Es la depresión de ver el cansancio y la tristeza en los ojos de los empleados de Ferre Total que se esfuerzan por seguir dando una buena atención pero que no pueden disimular su depresión e incertidumbre.

Mientras espero que me busquen las dos piezas que le faltaron a mis persianas, leo el aviso puesto en la pared de entrada con la lista del límite de productos que cada cliente puede comprar, el racionamiento, pues. Sale un señor que hizo la insoportable cola para comprar 2 metros de cable «debe ser una emergencia», pienso, y veo que sale una señora con un galón de pintura y 6 ganchos para colgar ropa. Otra con un archivador de plástico y una más con una carretilla vacía… En fin, no quiero pensar que la gente pierda 3 horas de su vida a pleno sol, con 40 grados centígrados a la sombra, para comprar esas cosas.

Un chico se me acerca y comenta:

-Se me dañó una llave paso y tengo que cambiarla urgentemente y no tengo otro sitio dónde conseguirla hoy. En Epa no quedó nada. ¡Coño, yo no tengo tiempo para estas colas! Yo, para comprar, tengo que trabajar y si hago la cola no trabajo y, por lo tanto, no tendré con qué comprar. ¿Esta gente tiene plata y tiempo para hacer estas colas? ¿No trabajan?

Quiero pensar que ya el martes habrá pasado esta sensación de lunes, pero sé que al día siguiente volverá la depresión cuando salga a comprar, en la panadería de la que soy cliente desde hace 20 años, dos litros de leche y me digan que solo puedo llevar uno. O cuando me avisen llegó una extraña leche condensada al supermercado y me digan las dependientes que si quiero comprar 3 potecitos (se lee TRES unidades) de esa leche tengo que hacer una compra, de más de 300 bolívares. De lo contrario, solo me permiten comprar 1 pote (se lee UN pote de 350 ml.)

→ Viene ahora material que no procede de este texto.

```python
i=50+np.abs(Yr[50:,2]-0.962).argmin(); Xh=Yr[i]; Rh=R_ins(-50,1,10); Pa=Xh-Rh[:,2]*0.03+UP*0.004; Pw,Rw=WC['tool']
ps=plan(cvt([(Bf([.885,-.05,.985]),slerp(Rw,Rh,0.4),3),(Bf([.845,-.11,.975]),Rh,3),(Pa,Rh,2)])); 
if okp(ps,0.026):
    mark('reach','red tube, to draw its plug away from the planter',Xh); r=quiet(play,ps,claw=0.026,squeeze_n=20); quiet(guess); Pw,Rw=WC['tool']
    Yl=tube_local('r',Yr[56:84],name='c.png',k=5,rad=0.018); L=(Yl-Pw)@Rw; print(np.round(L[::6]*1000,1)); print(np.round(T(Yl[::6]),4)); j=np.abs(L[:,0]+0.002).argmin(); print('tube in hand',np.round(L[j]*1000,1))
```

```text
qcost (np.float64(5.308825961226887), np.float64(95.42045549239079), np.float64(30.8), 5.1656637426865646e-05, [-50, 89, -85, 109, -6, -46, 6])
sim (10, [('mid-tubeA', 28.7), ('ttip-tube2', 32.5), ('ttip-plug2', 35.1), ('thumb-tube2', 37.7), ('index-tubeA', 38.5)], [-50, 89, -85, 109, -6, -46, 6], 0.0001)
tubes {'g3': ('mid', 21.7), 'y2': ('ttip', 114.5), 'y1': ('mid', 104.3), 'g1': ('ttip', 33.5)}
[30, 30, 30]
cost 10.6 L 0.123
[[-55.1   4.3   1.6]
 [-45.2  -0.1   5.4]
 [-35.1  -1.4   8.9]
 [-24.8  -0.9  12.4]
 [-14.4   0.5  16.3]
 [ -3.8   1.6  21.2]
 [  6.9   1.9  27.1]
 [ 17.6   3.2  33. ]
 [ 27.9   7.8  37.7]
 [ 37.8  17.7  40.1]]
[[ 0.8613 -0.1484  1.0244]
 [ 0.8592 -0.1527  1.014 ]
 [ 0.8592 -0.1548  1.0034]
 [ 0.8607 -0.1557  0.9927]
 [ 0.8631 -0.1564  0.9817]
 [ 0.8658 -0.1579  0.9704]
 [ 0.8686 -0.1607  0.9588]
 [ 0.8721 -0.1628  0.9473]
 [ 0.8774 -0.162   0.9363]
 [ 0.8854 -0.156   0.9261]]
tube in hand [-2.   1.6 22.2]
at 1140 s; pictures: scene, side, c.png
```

Me deprimiré una vez más al contemplar el kiosco de periódico del chavista Francisco que está por mi cuadra y se ha convertido en una especie de alegoría de lo que es el país.

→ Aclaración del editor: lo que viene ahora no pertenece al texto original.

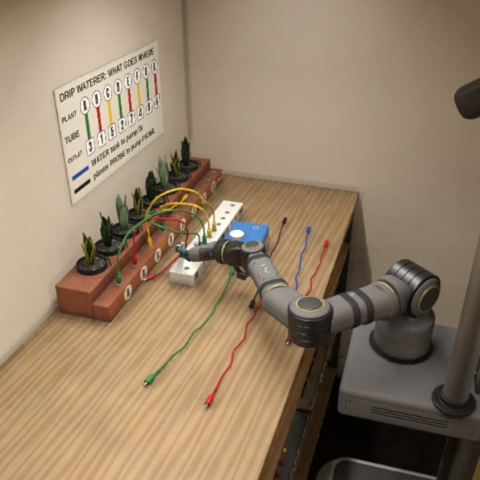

Un Kiosco que hace 15 años estaba lleno de periódicos, revistas, juegos, chucherías. Donde compraba cigarrillos cuando fumaba, donde hasta hilo, agujas y pega loca podía conseguir. Es un remedo de kiosco.

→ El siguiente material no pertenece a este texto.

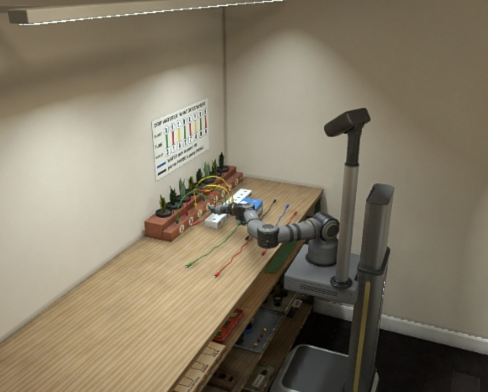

Como Venezuela, ese kiosco ahora está vacío y oscuro. Dos periódicos y unos cuantos frascos vacíos es los único que se ve al pasar frente a él. Ya ni siquiera me detengo. Hago una mueca de saludo y solo le digo a Francisco:

-¡Coño, esa vaina está cada vez más pelada!

El me responde que «ahora no se puede tener lo que no se vende».

Lo sé muy bien. Tengo 15 años adaptando mi negocio a las circunstancias del país. Eliminar rubros, perseguir otros. Disminuir costos. Rebuscar por todos lados.

La nueva modalidad es «bachaquear». Buscar en cualquier rincón del país la mercancía que los clientes necesitan para poder continuar ofreciendo el servicio. Bajamos cada vez más el margen de ganancia pero al cliente le sigue costando cada vez más el producto. Mi familia recorre los negocios de Mérida persiguiendo alimentos para gatos para comprarlos a precios más elevados de lo que yo los vendía y enviármelos con exorbitantes fletes. Todo contribuye a encarecer el producto pero la gente agradece y paga porque su mascota es uno más de la familia.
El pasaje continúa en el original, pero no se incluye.